Et il conta à Polyte qu’ils l’avaient trouvé étendu en travers de la route.

– Où vas-tu ? dit-il ensuite.

– J’allais à Paris quand les forces m’ont manqué.

– Comment t’es-tu blessé ?

– Je suis tombé dans une ornière pleine d’eau. L’Allemand n’en demanda pas davantage.

– Puisque tu vas à Paris, dit-il, monte dans ma voiture.

Polyte souffrait toujours, mais les forces lui revenaient en même temps que le souvenir d’Aurore.

L’homme qui venait de le panser était un vieillard encore vert. Il avait le front jeune sous ses cheveux blancs, et son regard brillait d’une énergique bonté.

Il aida son domestique à mettre le jeune homme dans la voiture et y monta auprès de lui.

Puis le domestique prit les rênes et la voiture repartit. Le baume appliqué sur sa blessure endormait la douleur.

Polyte redevint maître de lui ; et il arrangeait dans sa tête un petit roman à raconter à son sauveur pour le cas où celui-ci l’interrogerait. Mais le médecin allemand ne le questionna point et ne parut même pas s’occuper de lui.

Une heure après la voiture entrait dans Paris par la barrière d’Enfer. On demanda son nom à l’Allemand.

Il se borna à montrer une carte sur laquelle étaient écrits ces mots :

« Chirurgien en chef de l’armée du Rhin. »

Les municipaux ne firent aucune attention à Polyte, et la voiture passa. Arrivé au bas de la rue d’Enfer, le médecin allemand dit à Polyte :

– Sais-tu seulement où aller loger ?

– Oui, citoyen.

Il lui mit une pièce d’or dans la main et ajouta :

– Tu viendras me voir demain matin, je te panserai, et dans trois jours tu seras guéri. Voici ma carte.

Sur ces mots, il ouvrit la portière :

– À demain, répéta-t-il.

Polyte descendit et se trouva sur le pavé de Paris, tandis que la voiture s’éloignait et se perdait dans le dédale de ruelles qui avoisinaient la place Maubert.

– J’ai tout de même une fière chance ! se dit le gamin. Seulement, où trouver Bibi ?
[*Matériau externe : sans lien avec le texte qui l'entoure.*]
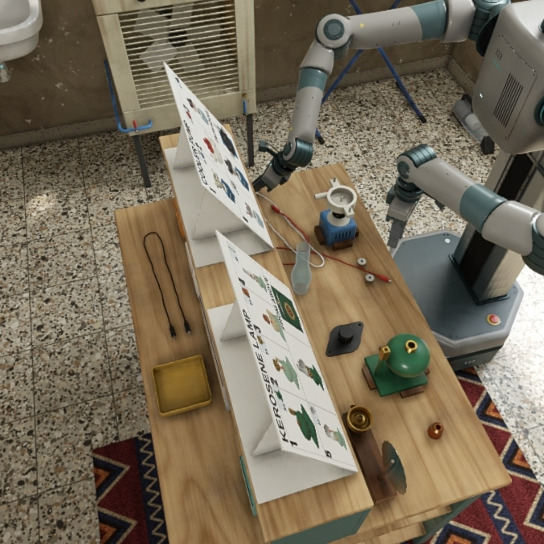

En outre de la pièce d’or que venait de lui donner le médecin, Polyte avait quelque argent sur lui. Il prit une voiture et se fit conduire rue du Petit-Carreau.

La boutique de la blanchisseuse était fermée. Pourquoi ?

Le débardeur Simon Bargevin était au cabaret et la mère Simon était couchée.

La brave femme s’était mise au lit, après avoir remercié Dieu d’avoir sauvé les deux jeunes filles.

Polyte monta chez Bibi. Mais il eut beau frapper à la porte, on ne lui répondit pas. Alors il redescendit et songea à l’hôtel de Champagne et Picardie.

Comme le capitaine Dagobert s’y trouvait, il n’y avait rien d’impossible à ce que Bibi y eût aussi donné de ses nouvelles. Polyte, on le sait, ne s’était pas trompé. Après le premier mouvement de stupeur, Bibi se mit à l’accabler de questions, auxquelles Polyte répondit fort nettement.

Il conta ses aventures, sa sortie du puisard et son merveilleux sauvetage sur la route.

Au mot de médecin allemand, Bibi tressaillit.

– C’était un Allemand ? dit-il.

– Oui.

– Et un médecin ?

– Pardine !

Bibi regarda le jeune docteur qui se trouvait auprès du capitaine Dagobert.

– Si c’était celui que nous cherchons ? s’écria Bibi.

– Comment est-il ? demanda le docteur.

– Il a les cheveux blancs, dit Polyte.

– Son nom ?

– Ma foi ! il ne me l’a pas dit. Mais il m’a donné une carte pour que j’aille me faire panser demain : la voilà.

Bibi s’empara de la carte et lut :

« Fritz Kastner, médecin en chef des armées. » Et Bibi jeta un cri de joie.

– C’est lui, dit le jeune docteur. Le capitaine Dagobert est sauvé !

– Et Aurore aussi, murmura Bibi.

Au bas de là note, il y avait une adresse :

« Rue Serpente, 17. »

Polyte regardait tour à tour le jeune docteur et Bibi et ne comprenait rien à cette joie subite.